Cześć,
Nabyłem właśnie okazyjnie body 100d. Początkowo miał być d7200 albo 80d

, ale na szczęście mam już z głowy ten dylemat, a sporo kasy zostanie na szklarnię i lampę. Docelowo będę jeździł tym body na sigmie 17-55/2.8 jako podstawowym, ale znajomy od którego ją kupię będzie potrzebował jej do końca września. Myślę więc wziąć naleśnika 24/2.8, tylko trochę nie podoba mi się, że potem sigma 17-55 zdubluje mi zarówno jego ogniskową, jak i światło
Można do tego podejść odwrotnie, odpuścić sigmę, wziąć do kompletu z 24/2.8 jeszcze 50/1.8 i jest fajnie. No ale po pierwsze mogę mieć sigmę w naprawdę fajnej cenie, a po drugie, to kiedyś używałem 135mm na analogu canona i ta ogniskowa baaardzo mi odpowiada. Dlatego raczej myślę o 85/1.8 - ale to dopiero za jakiś czas.
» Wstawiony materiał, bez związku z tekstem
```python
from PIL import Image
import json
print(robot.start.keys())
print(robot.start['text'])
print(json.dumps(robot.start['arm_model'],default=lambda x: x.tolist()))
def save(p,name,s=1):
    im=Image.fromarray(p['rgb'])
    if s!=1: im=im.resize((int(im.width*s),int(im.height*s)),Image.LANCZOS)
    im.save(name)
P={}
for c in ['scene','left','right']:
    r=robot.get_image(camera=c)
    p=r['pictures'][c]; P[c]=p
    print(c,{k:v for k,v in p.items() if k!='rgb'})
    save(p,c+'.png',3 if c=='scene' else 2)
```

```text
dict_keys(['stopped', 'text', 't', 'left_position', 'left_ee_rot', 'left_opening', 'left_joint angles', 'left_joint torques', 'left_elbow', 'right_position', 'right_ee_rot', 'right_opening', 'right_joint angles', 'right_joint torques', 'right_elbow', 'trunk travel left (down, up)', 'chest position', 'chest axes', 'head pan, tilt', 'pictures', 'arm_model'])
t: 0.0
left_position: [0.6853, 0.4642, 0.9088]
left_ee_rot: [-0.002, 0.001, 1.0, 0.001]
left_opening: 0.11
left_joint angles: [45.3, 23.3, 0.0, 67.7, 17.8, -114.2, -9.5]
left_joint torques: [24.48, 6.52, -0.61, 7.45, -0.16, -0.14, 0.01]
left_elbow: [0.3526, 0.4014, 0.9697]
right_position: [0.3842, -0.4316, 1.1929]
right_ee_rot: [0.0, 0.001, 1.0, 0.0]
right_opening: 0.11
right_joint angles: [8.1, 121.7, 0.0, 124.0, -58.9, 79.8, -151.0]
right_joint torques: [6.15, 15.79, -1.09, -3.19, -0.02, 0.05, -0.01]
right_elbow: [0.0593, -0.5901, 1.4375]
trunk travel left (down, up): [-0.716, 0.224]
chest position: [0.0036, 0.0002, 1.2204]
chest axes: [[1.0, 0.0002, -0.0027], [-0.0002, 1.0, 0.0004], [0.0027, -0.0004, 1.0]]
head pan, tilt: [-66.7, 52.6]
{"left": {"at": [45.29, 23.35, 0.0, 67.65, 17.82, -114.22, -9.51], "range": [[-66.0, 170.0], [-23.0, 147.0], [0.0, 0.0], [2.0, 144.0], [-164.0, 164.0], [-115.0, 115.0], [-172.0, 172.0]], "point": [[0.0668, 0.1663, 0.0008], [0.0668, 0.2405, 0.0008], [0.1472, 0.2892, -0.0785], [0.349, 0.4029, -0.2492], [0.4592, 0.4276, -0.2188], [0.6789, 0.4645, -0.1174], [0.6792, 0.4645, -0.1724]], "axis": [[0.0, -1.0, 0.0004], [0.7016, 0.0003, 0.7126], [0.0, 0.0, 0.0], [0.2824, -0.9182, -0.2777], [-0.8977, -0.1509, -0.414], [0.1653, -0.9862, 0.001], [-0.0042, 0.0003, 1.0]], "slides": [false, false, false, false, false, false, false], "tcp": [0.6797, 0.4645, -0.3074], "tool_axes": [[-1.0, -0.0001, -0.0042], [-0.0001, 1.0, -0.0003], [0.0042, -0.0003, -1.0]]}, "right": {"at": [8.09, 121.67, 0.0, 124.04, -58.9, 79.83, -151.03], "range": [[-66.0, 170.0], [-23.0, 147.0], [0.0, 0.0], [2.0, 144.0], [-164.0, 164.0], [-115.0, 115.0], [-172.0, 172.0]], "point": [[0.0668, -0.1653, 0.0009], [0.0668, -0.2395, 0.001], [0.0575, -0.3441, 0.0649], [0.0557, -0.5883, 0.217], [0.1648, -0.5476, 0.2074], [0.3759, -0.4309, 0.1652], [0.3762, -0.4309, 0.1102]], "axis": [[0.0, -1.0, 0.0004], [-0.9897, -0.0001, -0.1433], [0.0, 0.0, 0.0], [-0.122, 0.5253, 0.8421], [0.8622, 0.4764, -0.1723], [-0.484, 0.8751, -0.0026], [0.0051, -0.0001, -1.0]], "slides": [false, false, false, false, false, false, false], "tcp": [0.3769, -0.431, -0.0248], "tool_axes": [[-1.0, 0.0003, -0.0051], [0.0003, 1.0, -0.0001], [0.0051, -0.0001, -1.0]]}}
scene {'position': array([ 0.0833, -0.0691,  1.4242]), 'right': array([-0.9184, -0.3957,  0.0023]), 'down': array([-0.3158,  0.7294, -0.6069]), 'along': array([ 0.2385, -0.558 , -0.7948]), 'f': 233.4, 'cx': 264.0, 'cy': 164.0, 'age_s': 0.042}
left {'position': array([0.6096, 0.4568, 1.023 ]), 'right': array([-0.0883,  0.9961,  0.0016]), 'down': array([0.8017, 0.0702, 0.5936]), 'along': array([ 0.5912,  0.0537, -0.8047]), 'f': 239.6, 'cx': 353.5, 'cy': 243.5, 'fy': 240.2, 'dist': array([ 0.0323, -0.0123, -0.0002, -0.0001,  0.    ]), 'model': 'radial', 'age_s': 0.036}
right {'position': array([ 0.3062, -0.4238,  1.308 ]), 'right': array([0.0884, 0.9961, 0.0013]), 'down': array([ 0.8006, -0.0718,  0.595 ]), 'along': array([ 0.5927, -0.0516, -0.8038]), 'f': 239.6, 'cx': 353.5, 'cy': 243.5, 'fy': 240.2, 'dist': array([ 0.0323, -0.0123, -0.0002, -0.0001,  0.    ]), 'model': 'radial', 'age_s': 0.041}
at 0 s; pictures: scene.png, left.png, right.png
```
Tak sobie jednak pomyślałem, że może ta canonowska uwa 10-18 sprawdzi mi się jako tymczasowy podstawowy na dłuższym końcu? Chcę focić również rodzinę z małym dzieckiem we wnętrzach, więc można grymasić, że ciemno będzie, ale z jednej strony jest stabilizacja, a z drugiej i tak chcę kupić lampę do kompletu od razu (chyba pójdę w 430EX). Uwa i tak mnie nie minie (rower, góry itd), a teraz nowa kosztuje nieco ponad 800 pln (po cashbacku).
Wiadomo, z perspektywy gościa który miał kupić 80d to są wszystko groszowe historie

a naleśnika zawsze można sprzedać (albo mieć, bo mały i fajny), więc może nie ma co kombinować, ale z ciekawości: co myślicie?